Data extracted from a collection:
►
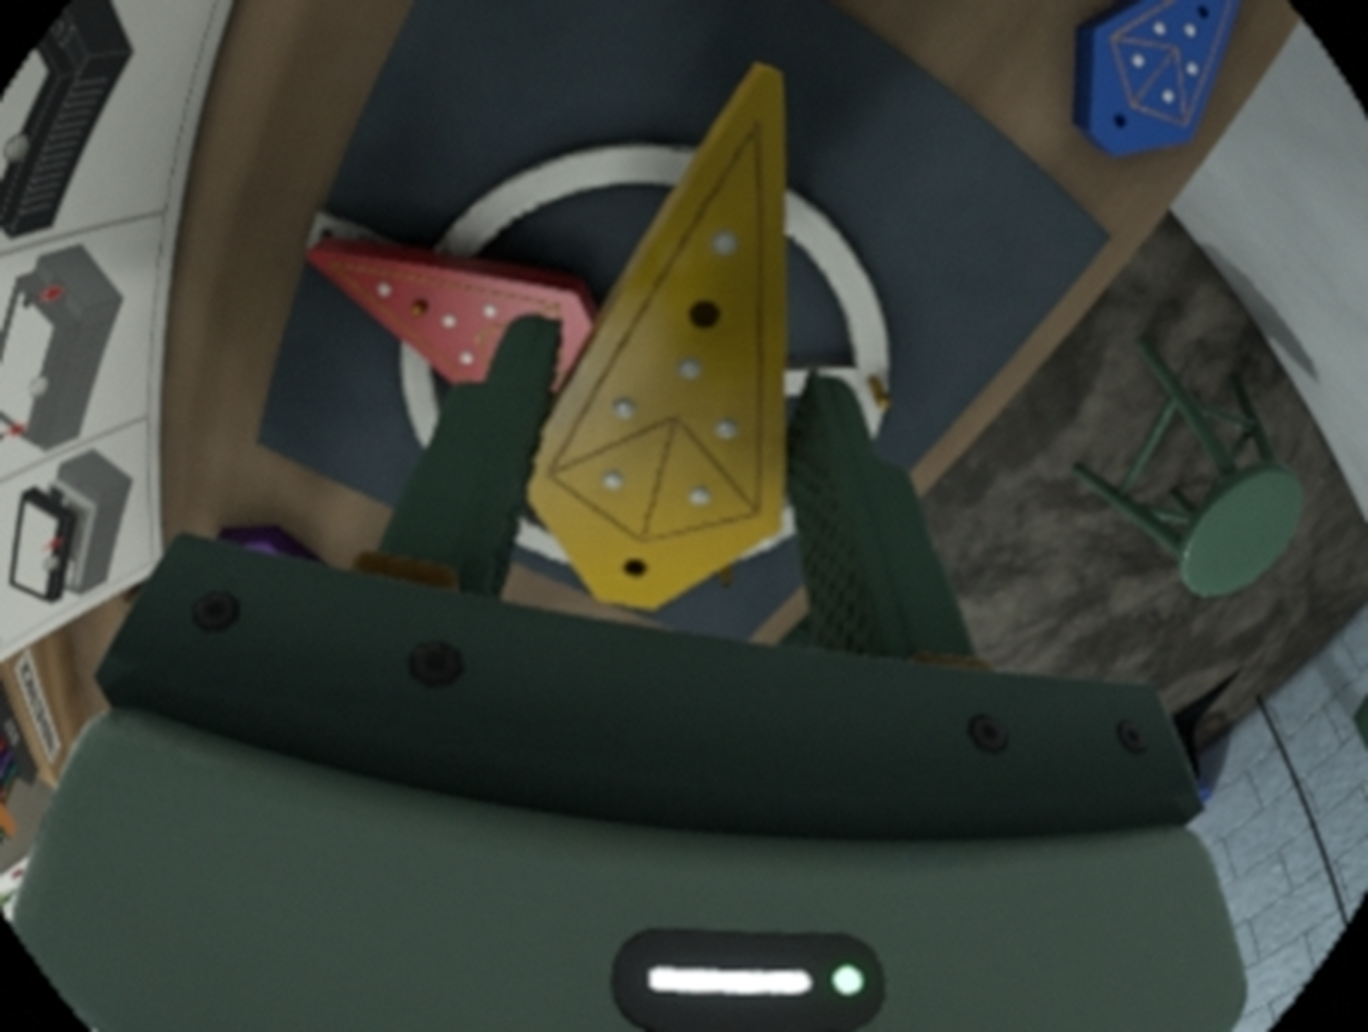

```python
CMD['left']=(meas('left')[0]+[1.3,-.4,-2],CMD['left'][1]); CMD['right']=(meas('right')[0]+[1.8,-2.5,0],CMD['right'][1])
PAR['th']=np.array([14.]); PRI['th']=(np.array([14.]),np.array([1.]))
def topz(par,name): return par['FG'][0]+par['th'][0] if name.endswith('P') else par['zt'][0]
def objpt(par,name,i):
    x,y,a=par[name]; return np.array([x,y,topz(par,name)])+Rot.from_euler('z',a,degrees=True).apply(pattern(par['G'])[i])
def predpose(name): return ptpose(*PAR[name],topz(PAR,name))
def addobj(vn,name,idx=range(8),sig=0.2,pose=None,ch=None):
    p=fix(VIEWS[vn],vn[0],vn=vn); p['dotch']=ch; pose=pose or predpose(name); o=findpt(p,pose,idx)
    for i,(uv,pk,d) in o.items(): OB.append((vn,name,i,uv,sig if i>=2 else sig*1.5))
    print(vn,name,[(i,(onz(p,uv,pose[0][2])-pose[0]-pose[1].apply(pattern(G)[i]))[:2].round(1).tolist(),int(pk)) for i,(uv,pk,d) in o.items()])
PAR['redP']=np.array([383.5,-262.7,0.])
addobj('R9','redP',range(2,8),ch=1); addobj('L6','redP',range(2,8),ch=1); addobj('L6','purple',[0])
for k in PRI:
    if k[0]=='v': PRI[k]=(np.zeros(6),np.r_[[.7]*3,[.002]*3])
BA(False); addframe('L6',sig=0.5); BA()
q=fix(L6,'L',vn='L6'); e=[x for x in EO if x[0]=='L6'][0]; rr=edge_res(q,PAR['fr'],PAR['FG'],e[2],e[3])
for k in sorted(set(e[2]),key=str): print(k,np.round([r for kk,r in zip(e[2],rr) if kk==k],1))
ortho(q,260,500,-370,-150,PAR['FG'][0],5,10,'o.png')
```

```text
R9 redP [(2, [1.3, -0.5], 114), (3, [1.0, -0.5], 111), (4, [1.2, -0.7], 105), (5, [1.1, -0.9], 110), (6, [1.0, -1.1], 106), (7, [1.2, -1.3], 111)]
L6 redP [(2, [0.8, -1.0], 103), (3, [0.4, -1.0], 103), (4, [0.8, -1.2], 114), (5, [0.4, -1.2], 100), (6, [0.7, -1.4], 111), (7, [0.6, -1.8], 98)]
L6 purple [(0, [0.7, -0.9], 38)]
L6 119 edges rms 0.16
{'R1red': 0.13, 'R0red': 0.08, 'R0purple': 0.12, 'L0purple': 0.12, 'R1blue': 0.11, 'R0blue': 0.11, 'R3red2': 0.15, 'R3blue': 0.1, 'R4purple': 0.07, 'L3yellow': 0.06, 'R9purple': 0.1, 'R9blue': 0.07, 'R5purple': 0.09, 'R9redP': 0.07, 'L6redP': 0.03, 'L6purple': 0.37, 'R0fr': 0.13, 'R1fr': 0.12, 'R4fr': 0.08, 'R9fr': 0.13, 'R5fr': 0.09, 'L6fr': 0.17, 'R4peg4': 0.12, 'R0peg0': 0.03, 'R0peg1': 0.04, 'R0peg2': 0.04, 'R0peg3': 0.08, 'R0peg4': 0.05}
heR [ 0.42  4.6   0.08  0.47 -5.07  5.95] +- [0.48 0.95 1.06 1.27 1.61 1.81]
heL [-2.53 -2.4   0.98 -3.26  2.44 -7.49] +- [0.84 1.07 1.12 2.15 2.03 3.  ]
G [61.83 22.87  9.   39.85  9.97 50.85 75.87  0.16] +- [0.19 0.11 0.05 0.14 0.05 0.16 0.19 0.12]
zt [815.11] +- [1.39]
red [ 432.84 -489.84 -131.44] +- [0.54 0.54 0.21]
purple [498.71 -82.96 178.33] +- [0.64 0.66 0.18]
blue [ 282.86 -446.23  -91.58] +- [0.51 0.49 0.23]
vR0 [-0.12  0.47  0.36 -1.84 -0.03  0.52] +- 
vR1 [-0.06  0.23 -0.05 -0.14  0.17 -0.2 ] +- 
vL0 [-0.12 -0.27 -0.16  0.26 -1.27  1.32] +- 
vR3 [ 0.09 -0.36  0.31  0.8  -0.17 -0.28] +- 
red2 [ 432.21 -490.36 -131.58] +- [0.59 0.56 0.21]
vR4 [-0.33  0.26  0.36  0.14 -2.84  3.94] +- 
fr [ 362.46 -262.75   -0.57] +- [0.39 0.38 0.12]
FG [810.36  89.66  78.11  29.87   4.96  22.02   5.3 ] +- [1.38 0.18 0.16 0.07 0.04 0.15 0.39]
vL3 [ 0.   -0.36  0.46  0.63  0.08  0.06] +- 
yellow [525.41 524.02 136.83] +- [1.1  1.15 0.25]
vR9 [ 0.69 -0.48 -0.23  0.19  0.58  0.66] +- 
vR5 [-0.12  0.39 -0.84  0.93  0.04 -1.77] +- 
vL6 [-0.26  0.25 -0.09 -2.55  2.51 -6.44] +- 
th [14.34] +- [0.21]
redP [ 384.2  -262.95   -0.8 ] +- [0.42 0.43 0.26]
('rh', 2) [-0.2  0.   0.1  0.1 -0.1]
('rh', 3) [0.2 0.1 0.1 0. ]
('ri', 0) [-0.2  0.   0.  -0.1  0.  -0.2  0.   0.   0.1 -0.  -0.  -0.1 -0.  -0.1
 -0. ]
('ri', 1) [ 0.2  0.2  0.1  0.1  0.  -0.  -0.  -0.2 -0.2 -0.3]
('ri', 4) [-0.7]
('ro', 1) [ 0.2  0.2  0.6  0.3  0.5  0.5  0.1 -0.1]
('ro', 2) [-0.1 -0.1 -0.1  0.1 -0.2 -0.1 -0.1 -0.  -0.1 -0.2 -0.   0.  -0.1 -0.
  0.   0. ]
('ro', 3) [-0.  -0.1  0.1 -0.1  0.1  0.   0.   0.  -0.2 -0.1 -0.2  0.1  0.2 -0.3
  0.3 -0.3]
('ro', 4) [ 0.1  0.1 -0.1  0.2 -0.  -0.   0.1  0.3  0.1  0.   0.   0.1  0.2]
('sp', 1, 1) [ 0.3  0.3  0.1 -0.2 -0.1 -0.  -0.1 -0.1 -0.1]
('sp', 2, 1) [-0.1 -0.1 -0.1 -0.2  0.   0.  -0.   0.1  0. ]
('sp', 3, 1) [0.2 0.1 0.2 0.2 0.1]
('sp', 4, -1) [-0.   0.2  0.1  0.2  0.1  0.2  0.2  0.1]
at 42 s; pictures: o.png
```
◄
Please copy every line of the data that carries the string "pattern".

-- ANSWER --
    x,y,a=par[name]; return np.array([x,y,topz(par,name)])+Rot.from_euler('z',a,degrees=True).apply(pattern(par['G'])[i])
    print(vn,name,[(i,(onz(p,uv,pose[0][2])-pose[0]-pose[1].apply(pattern(G)[i]))[:2].round(1).tolist(),int(pk)) for i,(uv,pk,d) in o.items()])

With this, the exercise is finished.